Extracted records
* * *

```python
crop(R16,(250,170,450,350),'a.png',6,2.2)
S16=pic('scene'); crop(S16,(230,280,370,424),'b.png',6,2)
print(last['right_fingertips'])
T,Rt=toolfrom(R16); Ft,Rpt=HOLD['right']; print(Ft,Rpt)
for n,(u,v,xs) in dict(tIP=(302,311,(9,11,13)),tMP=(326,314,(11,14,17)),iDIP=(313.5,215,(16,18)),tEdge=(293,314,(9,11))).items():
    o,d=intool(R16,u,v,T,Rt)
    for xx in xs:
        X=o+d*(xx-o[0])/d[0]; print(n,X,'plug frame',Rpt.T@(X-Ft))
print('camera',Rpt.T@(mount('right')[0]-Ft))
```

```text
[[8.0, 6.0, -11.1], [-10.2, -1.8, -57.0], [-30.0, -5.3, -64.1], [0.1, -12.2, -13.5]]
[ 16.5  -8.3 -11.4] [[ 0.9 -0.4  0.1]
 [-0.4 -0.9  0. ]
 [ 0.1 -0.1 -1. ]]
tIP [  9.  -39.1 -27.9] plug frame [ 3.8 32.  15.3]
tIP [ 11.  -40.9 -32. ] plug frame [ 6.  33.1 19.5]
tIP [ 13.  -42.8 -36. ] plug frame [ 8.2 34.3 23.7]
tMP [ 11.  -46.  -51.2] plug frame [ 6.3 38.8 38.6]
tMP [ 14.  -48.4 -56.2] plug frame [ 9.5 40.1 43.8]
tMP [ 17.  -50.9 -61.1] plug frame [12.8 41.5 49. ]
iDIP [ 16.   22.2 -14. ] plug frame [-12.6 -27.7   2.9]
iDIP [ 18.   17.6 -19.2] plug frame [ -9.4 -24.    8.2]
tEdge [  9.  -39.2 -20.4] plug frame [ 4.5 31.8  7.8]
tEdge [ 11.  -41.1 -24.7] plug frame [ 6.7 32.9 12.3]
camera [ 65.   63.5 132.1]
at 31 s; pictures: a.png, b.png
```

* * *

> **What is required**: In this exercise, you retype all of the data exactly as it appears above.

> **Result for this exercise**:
```python
crop(R16,(250,170,450,350),'a.png',6,2.2)
S16=pic('scene'); crop(S16,(230,280,370,424),'b.png',6,2)
print(last['right_fingertips'])
T,Rt=toolfrom(R16); Ft,Rpt=HOLD['right']; print(Ft,Rpt)
for n,(u,v,xs) in dict(tIP=(302,311,(9,11,13)),tMP=(326,314,(11,14,17)),iDIP=(313.5,215,(16,18)),tEdge=(293,314,(9,11))).items():
    o,d=intool(R16,u,v,T,Rt)
    for xx in xs:
        X=o+d*(xx-o[0])/d[0]; print(n,X,'plug frame',Rpt.T@(X-Ft))
print('camera',Rpt.T@(mount('right')[0]-Ft))
```

```text
[[8.0, 6.0, -11.1], [-10.2, -1.8, -57.0], [-30.0, -5.3, -64.1], [0.1, -12.2, -13.5]]
[ 16.5  -8.3 -11.4] [[ 0.9 -0.4  0.1]
 [-0.4 -0.9  0. ]
 [ 0.1 -0.1 -1. ]]
tIP [  9.  -39.1 -27.9] plug frame [ 3.8 32.  15.3]
tIP [ 11.  -40.9 -32. ] plug frame [ 6.  33.1 19.5]
tIP [ 13.  -42.8 -36. ] plug frame [ 8.2 34.3 23.7]
tMP [ 11.  -46.  -51.2] plug frame [ 6.3 38.8 38.6]
tMP [ 14.  -48.4 -56.2] plug frame [ 9.5 40.1 43.8]
tMP [ 17.  -50.9 -61.1] plug frame [12.8 41.5 49. ]
iDIP [ 16.   22.2 -14. ] plug frame [-12.6 -27.7   2.9]
iDIP [ 18.   17.6 -19.2] plug frame [ -9.4 -24.    8.2]
tEdge [  9.  -39.2 -20.4] plug frame [ 4.5 31.8  7.8]
tEdge [ 11.  -41.1 -24.7] plug frame [ 6.7 32.9 12.3]
camera [ 65.   63.5 132.1]
at 31 s; pictures: a.png, b.png
```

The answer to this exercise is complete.